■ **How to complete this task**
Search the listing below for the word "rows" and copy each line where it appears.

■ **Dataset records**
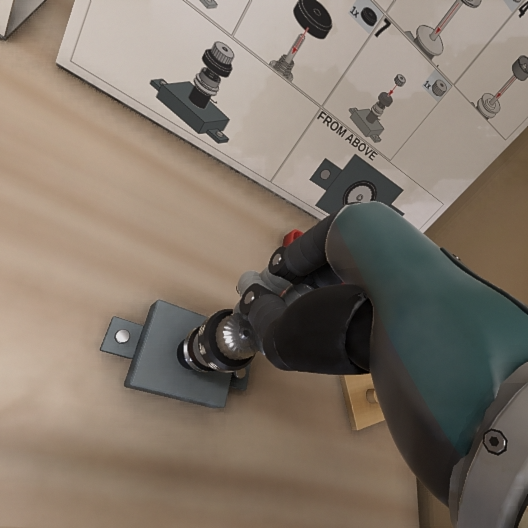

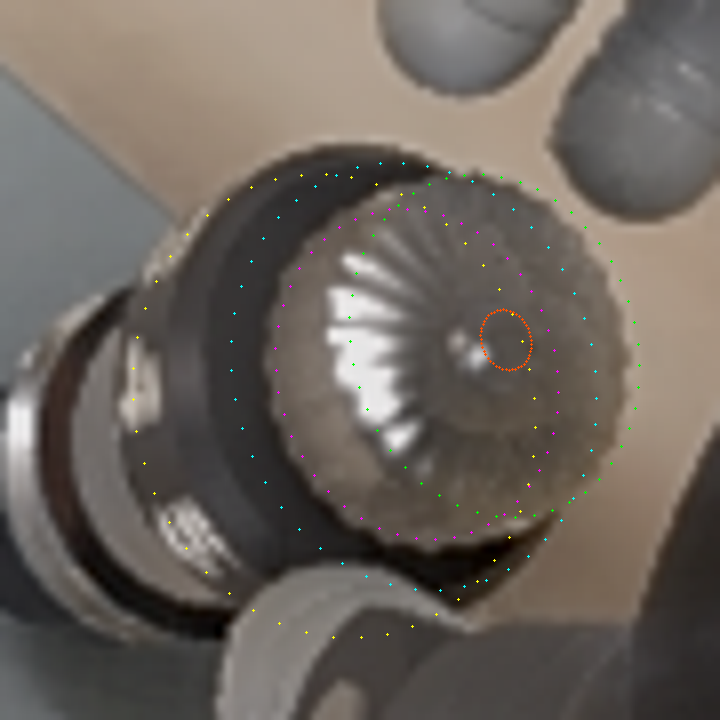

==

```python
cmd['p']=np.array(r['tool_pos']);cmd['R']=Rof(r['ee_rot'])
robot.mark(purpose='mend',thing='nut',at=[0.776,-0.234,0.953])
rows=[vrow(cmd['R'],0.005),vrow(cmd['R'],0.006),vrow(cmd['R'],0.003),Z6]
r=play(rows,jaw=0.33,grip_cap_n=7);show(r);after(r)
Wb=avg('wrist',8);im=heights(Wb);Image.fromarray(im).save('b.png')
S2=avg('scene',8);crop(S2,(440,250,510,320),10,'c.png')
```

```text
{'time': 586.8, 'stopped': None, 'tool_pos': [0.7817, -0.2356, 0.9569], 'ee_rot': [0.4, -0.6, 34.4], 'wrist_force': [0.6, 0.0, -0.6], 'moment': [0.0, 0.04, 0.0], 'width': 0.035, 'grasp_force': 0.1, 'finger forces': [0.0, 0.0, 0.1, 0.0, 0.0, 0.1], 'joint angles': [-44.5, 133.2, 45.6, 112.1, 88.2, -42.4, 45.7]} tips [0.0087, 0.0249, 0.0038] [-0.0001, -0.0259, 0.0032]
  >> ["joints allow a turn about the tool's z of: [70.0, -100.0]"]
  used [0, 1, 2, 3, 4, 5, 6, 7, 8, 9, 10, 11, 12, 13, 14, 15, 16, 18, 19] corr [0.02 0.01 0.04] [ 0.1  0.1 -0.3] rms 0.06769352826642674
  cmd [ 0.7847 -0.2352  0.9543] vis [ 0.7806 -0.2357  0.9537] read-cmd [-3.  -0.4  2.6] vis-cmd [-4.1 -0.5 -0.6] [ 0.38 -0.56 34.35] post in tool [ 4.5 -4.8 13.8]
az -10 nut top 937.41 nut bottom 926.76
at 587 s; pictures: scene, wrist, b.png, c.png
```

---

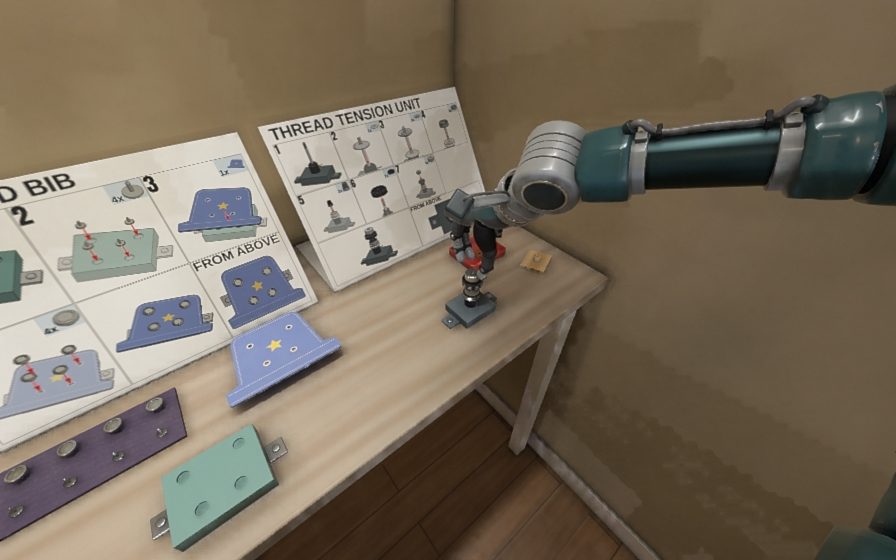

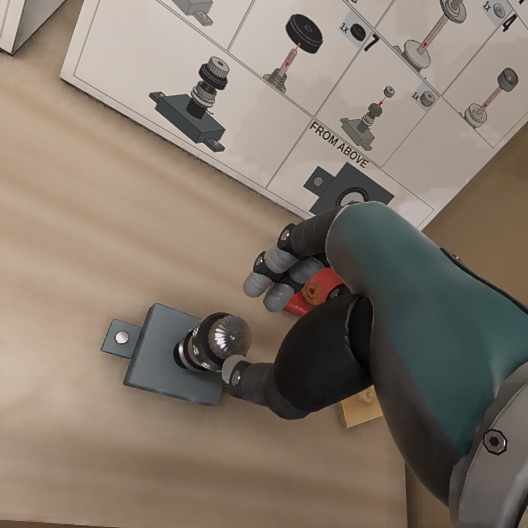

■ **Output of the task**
rows=[vrow(cmd['R'],0.005),vrow(cmd['R'],0.006),vrow(cmd['R'],0.003),Z6]
r=play(rows,jaw=0.33,grip_cap_n=7);show(r);after(r)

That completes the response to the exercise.